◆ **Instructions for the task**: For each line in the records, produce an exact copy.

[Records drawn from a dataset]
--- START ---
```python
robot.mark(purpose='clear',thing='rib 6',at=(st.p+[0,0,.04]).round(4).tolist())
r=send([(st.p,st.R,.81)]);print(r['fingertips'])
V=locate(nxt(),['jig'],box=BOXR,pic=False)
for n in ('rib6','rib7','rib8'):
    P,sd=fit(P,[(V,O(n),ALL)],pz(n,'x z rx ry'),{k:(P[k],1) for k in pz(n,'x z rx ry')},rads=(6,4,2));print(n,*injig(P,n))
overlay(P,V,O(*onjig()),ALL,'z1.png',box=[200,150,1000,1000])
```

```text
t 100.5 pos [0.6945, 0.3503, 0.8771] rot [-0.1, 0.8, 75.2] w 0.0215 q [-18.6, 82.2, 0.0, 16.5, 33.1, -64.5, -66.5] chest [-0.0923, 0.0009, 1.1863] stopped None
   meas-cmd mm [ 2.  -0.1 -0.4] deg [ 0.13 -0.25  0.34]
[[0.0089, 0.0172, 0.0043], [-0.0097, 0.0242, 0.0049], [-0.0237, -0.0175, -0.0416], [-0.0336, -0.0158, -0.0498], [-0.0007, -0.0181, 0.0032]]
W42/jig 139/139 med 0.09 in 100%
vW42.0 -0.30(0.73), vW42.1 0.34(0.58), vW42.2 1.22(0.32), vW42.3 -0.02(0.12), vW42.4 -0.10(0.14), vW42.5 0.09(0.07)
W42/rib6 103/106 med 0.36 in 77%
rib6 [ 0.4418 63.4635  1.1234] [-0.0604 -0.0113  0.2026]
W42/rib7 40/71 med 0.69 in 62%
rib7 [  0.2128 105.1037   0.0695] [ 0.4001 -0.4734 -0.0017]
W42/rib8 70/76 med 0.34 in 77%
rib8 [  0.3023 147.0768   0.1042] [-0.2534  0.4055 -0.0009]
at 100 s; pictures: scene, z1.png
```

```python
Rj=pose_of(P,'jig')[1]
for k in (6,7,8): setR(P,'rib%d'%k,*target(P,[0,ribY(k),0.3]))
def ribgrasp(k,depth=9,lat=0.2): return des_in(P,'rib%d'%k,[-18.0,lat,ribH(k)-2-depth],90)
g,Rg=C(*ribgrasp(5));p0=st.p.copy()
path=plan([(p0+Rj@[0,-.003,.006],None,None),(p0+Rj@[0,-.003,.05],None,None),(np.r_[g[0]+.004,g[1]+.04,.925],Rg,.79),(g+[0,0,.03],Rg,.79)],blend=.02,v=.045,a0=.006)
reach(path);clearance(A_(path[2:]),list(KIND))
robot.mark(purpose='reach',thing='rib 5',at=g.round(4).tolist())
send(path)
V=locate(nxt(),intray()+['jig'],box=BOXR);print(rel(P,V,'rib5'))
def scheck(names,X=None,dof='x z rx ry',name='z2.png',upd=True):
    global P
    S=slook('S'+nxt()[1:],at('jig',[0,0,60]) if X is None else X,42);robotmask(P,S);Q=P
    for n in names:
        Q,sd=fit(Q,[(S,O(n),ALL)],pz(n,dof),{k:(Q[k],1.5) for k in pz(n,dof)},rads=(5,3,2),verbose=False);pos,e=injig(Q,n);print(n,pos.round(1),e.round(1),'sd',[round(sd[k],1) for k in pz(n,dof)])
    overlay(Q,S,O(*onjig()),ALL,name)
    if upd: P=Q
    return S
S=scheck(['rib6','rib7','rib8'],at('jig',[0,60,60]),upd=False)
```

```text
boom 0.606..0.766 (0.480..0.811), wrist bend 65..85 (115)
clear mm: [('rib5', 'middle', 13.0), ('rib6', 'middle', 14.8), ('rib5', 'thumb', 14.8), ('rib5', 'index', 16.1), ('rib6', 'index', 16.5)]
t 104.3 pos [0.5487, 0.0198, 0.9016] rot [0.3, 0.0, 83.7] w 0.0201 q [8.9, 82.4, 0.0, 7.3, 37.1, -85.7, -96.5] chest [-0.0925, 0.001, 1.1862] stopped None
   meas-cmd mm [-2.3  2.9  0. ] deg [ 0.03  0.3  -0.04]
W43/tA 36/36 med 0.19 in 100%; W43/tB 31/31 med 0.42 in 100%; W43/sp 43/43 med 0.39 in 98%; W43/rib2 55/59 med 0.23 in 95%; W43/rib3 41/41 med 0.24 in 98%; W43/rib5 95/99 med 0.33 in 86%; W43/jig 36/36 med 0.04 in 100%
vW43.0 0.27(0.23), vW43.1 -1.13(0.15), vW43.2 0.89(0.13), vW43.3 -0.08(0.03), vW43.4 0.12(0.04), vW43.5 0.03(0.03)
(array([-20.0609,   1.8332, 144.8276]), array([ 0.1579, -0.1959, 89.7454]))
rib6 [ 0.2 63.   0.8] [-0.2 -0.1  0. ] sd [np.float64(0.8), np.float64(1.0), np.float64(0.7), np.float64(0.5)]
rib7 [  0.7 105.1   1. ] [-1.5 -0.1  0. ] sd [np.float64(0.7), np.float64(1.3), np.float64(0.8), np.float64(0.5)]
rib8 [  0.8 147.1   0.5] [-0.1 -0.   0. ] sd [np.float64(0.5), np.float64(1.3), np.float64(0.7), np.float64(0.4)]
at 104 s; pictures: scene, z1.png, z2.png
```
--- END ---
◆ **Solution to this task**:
```python
robot.mark(purpose='clear',thing='rib 6',at=(st.p+[0,0,.04]).round(4).tolist())
r=send([(st.p,st.R,.81)]);print(r['fingertips'])
V=locate(nxt(),['jig'],box=BOXR,pic=False)
for n in ('rib6','rib7','rib8'):
    P,sd=fit(P,[(V,O(n),ALL)],pz(n,'x z rx ry'),{k:(P[k],1) for k in pz(n,'x z rx ry')},rads=(6,4,2));print(n,*injig(P,n))
overlay(P,V,O(*onjig()),ALL,'z1.png',box=[200,150,1000,1000])
```

```text
t 100.5 pos [0.6945, 0.3503, 0.8771] rot [-0.1, 0.8, 75.2] w 0.0215 q [-18.6, 82.2, 0.0, 16.5, 33.1, -64.5, -66.5] chest [-0.0923, 0.0009, 1.1863] stopped None
   meas-cmd mm [ 2.  -0.1 -0.4] deg [ 0.13 -0.25  0.34]
[[0.0089, 0.0172, 0.0043], [-0.0097, 0.0242, 0.0049], [-0.0237, -0.0175, -0.0416], [-0.0336, -0.0158, -0.0498], [-0.0007, -0.0181, 0.0032]]
W42/jig 139/139 med 0.09 in 100%
vW42.0 -0.30(0.73), vW42.1 0.34(0.58), vW42.2 1.22(0.32), vW42.3 -0.02(0.12), vW42.4 -0.10(0.14), vW42.5 0.09(0.07)
W42/rib6 103/106 med 0.36 in 77%
rib6 [ 0.4418 63.4635  1.1234] [-0.0604 -0.0113  0.2026]
W42/rib7 40/71 med 0.69 in 62%
rib7 [  0.2128 105.1037   0.0695] [ 0.4001 -0.4734 -0.0017]
W42/rib8 70/76 med 0.34 in 77%
rib8 [  0.3023 147.0768   0.1042] [-0.2534  0.4055 -0.0009]
at 100 s; pictures: scene, z1.png
```

```python
Rj=pose_of(P,'jig')[1]
for k in (6,7,8): setR(P,'rib%d'%k,*target(P,[0,ribY(k),0.3]))
def ribgrasp(k,depth=9,lat=0.2): return des_in(P,'rib%d'%k,[-18.0,lat,ribH(k)-2-depth],90)
g,Rg=C(*ribgrasp(5));p0=st.p.copy()
path=plan([(p0+Rj@[0,-.003,.006],None,None),(p0+Rj@[0,-.003,.05],None,None),(np.r_[g[0]+.004,g[1]+.04,.925],Rg,.79),(g+[0,0,.03],Rg,.79)],blend=.02,v=.045,a0=.006)
reach(path);clearance(A_(path[2:]),list(KIND))
robot.mark(purpose='reach',thing='rib 5',at=g.round(4).tolist())
send(path)
V=locate(nxt(),intray()+['jig'],box=BOXR);print(rel(P,V,'rib5'))
def scheck(names,X=None,dof='x z rx ry',name='z2.png',upd=True):
    global P
    S=slook('S'+nxt()[1:],at('jig',[0,0,60]) if X is None else X,42);robotmask(P,S);Q=P
    for n in names:
        Q,sd=fit(Q,[(S,O(n),ALL)],pz(n,dof),{k:(Q[k],1.5) for k in pz(n,dof)},rads=(5,3,2),verbose=False);pos,e=injig(Q,n);print(n,pos.round(1),e.round(1),'sd',[round(sd[k],1) for k in pz(n,dof)])
    overlay(Q,S,O(*onjig()),ALL,name)
    if upd: P=Q
    return S
S=scheck(['rib6','rib7','rib8'],at('jig',[0,60,60]),upd=False)
```

```text
boom 0.606..0.766 (0.480..0.811), wrist bend 65..85 (115)
clear mm: [('rib5', 'middle', 13.0), ('rib6', 'middle', 14.8), ('rib5', 'thumb', 14.8), ('rib5', 'index', 16.1), ('rib6', 'index', 16.5)]
t 104.3 pos [0.5487, 0.0198, 0.9016] rot [0.3, 0.0, 83.7] w 0.0201 q [8.9, 82.4, 0.0, 7.3, 37.1, -85.7, -96.5] chest [-0.0925, 0.001, 1.1862] stopped None
   meas-cmd mm [-2.3  2.9  0. ] deg [ 0.03  0.3  -0.04]
W43/tA 36/36 med 0.19 in 100%; W43/tB 31/31 med 0.42 in 100%; W43/sp 43/43 med 0.39 in 98%; W43/rib2 55/59 med 0.23 in 95%; W43/rib3 41/41 med 0.24 in 98%; W43/rib5 95/99 med 0.33 in 86%; W43/jig 36/36 med 0.04 in 100%
vW43.0 0.27(0.23), vW43.1 -1.13(0.15), vW43.2 0.89(0.13), vW43.3 -0.08(0.03), vW43.4 0.12(0.04), vW43.5 0.03(0.03)
(array([-20.0609,   1.8332, 144.8276]), array([ 0.1579, -0.1959, 89.7454]))
rib6 [ 0.2 63.   0.8] [-0.2 -0.1  0. ] sd [np.float64(0.8), np.float64(1.0), np.float64(0.7), np.float64(0.5)]
rib7 [  0.7 105.1   1. ] [-1.5 -0.1  0. ] sd [np.float64(0.7), np.float64(1.3), np.float64(0.8), np.float64(0.5)]
rib8 [  0.8 147.1   0.5] [-0.1 -0.   0. ] sd [np.float64(0.5), np.float64(1.3), np.float64(0.7), np.float64(0.4)]
at 104 s; pictures: scene, z1.png, z2.png
```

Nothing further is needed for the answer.